– October 14, 2019

Karl Marx is the muse behind some of today’s worse political thinking. Not that the people who echo his eat-the-rich, conflict-based social vision have ever read him. Instead, his bad ideas have trickled down by the generations in a way that echo the large themes but not the specifics of his analysis. It all just keeps reappearing: the demonization of the capitalist class, the supposed inherent conflict between workers and owners, the solution of pillaging those with profit, the claims that capitalism will lead to its own doom, and so on. 

What’s actually amusing, or tragic, when you take the slog through his works are the many mistakes he keeps making. Of course there is the labor theory of value that pervades his work. But there’s also his failed predictions that stem from his complete misunderstanding of how the competitive process checks power and his anticipated but never-realized progressive impoverishment of the working class. Finally, there is a very strange and stubborn refusal to answer the core question: what precisely are you suggesting replace capitalism? We need to know so that we can do a comparative analysis. 

Marx is usually said to be part of the “progressive” tradition but E.C. Harwood was more correct: he is rightly grouped with a large range of thinkers more correctly thought of as counterrevolutionary. The revolution in this case was freedom against despotism, a freedom that unleashed prosperity and human flourishing as never before. Marx reacted against that freedom and called for its overthrow. He claimed he wasn’t making history but merely embracing what was baked into the historical dialectic, which is a flim-flammy way to avoid having to argue for his position. 

The question is why would the American Institute for Economic Research, which has championed a proper appreciation of markets since its founding in 1933, set out to publish Karl Marx? To encourage people to read him, see the errors, learn to recognize and refute the arguments, and battle the problem with real knowledge and awareness. Most of the works of Marx have been published with fawning introductions and extra material. Our edition deals more realistically with Marx even as we let Marx speak for himself. 
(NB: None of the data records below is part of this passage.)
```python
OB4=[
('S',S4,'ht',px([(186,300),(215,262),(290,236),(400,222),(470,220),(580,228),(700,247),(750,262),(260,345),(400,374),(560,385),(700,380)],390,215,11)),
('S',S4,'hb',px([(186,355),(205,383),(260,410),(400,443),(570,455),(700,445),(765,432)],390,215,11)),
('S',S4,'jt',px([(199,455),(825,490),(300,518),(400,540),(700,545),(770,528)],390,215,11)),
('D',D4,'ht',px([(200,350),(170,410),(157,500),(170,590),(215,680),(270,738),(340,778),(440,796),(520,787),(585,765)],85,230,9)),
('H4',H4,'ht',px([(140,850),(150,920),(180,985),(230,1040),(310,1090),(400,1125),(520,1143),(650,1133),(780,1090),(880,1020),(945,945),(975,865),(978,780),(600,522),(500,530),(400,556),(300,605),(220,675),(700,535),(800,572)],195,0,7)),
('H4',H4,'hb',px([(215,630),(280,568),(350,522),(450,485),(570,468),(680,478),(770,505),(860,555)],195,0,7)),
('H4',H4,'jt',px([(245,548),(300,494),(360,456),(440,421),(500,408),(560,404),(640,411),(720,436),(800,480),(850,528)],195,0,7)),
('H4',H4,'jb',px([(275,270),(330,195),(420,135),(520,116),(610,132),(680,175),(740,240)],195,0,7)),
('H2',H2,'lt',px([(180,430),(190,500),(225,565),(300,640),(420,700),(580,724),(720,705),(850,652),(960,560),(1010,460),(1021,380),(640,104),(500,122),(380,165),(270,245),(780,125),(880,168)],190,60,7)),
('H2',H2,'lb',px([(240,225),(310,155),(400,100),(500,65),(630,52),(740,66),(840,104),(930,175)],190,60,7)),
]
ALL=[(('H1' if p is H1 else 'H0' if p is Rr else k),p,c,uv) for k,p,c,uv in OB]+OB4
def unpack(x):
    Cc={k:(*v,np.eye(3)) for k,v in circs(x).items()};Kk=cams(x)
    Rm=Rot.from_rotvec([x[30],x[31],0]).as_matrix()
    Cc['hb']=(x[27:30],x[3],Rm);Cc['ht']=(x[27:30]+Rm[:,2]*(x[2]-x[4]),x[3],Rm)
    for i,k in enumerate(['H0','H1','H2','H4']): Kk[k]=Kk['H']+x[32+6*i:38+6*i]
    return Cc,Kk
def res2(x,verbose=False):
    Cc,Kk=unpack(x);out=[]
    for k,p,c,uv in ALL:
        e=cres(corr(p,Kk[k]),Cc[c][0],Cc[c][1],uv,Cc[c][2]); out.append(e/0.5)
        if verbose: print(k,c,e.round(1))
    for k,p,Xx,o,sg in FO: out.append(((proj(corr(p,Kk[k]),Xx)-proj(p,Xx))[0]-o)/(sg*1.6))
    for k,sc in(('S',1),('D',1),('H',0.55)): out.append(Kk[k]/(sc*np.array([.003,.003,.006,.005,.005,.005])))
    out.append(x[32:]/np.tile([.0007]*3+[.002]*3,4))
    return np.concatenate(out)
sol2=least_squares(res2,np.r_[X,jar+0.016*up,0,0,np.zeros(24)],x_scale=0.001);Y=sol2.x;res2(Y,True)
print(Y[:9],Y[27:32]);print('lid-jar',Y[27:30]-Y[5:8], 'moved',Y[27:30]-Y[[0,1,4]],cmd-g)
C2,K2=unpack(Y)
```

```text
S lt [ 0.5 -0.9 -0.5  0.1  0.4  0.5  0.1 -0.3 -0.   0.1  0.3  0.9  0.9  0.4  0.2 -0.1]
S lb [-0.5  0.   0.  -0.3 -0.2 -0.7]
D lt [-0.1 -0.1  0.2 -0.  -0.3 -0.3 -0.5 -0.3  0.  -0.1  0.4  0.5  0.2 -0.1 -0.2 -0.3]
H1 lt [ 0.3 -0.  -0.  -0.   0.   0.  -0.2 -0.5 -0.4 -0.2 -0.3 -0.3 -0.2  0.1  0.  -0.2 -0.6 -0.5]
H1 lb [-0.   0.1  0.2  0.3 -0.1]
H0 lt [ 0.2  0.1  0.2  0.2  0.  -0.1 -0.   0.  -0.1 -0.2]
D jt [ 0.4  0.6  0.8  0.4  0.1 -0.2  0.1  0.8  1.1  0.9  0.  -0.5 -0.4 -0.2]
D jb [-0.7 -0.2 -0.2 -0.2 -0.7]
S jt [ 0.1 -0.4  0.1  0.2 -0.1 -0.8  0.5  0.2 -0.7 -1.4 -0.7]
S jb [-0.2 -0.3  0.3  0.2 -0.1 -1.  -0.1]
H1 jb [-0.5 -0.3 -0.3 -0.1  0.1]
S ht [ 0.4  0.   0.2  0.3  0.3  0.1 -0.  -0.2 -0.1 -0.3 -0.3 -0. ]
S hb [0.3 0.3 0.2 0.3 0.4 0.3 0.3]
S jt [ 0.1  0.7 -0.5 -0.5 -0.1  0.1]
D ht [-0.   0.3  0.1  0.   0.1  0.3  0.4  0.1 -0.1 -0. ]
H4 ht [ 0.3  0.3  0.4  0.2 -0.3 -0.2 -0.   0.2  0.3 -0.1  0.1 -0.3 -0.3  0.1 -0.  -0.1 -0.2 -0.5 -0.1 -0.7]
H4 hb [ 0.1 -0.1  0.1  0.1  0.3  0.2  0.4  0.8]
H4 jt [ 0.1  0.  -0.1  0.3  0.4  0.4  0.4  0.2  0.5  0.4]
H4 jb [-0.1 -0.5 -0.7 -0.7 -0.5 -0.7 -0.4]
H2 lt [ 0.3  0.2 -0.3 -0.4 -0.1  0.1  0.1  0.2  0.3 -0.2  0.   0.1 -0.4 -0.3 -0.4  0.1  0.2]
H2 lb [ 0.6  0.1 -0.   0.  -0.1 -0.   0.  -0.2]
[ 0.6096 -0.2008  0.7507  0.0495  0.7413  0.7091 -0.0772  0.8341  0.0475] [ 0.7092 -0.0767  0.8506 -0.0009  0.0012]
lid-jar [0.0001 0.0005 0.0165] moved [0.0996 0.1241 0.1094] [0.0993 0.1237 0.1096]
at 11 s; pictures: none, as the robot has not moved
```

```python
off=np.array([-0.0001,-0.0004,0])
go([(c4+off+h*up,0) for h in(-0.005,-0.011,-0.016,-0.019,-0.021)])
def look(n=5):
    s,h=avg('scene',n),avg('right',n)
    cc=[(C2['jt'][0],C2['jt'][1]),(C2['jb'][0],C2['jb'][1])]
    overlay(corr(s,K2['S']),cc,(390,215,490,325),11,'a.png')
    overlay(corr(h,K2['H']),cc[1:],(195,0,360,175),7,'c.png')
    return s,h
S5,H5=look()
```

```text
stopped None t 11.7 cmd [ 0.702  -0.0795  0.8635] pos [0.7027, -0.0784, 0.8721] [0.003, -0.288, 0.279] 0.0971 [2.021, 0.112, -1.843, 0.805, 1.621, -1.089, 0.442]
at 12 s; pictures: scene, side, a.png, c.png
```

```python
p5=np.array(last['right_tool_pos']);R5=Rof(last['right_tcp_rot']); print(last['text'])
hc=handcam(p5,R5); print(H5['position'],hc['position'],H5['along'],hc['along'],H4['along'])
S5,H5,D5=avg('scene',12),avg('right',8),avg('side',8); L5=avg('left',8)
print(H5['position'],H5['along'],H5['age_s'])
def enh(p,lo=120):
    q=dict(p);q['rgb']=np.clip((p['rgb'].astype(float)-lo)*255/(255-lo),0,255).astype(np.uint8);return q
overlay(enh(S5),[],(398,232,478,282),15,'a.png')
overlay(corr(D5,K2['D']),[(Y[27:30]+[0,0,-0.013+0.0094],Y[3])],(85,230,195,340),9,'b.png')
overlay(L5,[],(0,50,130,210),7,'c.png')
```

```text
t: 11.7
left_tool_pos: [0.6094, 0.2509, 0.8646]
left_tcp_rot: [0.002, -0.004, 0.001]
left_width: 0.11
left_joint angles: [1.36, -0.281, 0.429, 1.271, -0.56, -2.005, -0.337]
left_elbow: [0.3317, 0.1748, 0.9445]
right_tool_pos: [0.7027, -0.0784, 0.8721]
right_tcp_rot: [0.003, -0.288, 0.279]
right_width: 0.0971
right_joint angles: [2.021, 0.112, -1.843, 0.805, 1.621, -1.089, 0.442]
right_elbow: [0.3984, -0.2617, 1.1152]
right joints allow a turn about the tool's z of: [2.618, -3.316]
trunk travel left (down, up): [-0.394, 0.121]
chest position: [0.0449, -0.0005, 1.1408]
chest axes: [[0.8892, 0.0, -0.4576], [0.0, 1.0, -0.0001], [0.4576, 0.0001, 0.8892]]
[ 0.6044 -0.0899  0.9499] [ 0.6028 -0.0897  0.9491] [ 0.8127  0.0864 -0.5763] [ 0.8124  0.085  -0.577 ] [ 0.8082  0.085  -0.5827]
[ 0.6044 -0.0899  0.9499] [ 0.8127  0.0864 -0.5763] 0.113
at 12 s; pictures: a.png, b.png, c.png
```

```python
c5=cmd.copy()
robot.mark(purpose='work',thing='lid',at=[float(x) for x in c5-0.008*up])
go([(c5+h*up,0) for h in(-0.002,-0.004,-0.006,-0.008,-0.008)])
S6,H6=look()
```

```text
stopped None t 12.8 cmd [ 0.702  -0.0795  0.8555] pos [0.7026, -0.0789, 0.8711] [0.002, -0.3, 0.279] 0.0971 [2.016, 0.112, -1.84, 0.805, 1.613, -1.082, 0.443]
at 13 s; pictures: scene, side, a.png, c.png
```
The whole project came about in conjunction with our film that pits Marx against Ludwig von Mises in a rap battle. They take on all essential issues in history and theory. We tried to be fair to both thinkers. As part of this, I edited a volume I believe is long overdue. I collected what are really my own favorite essays by Mises that I find most revealing and inspiring, some of them often overlooked. The result was The Best of Ludwig von Mises

It was our president Edward Stringham who first suggested that we do the same for Marx, an idea that seemed crazy at first but grew on me over the weeks. Then I got together with Phil Magness and we began sorting through the endless piles of his writings to find the most important ones that reveal his core teaching. Phil wrote the absolutely brilliant introduction.

It was late one night when Edward had the completely brilliant idea of collecting endorsements of the content from V.I. Lenin, Josef Stalin, Mao Zedong, and Fidel Castro, all of whom had fawning praise for the master. The introduction is by Phil himself. The result is the first serious book of Marx’s writings that come with a realistic and serious critique as part of letting him tell his own story. It could be useful in colleges around the world, and be quite the topic of conversation at dinner parties. 

Thus does AIER give you: The Best of Karl Marx.

For my own part, I’ve been an anti-Marxist as long as I can remember but never bothered to look carefully at his writings. This is a mistake. Reading him in the original English translations as I did in the preparation of this book strengthened my convictions. Now I’m in a much better position to recognize the real source of so many modern political arguments that I otherwise find absurd on their face. Reading the source helps you find the root errors and not get buffeted about by fake arguments that turn up on the news daily. In general, this task just granted me more confidence in a similar way that reading the right-Hegelians did. 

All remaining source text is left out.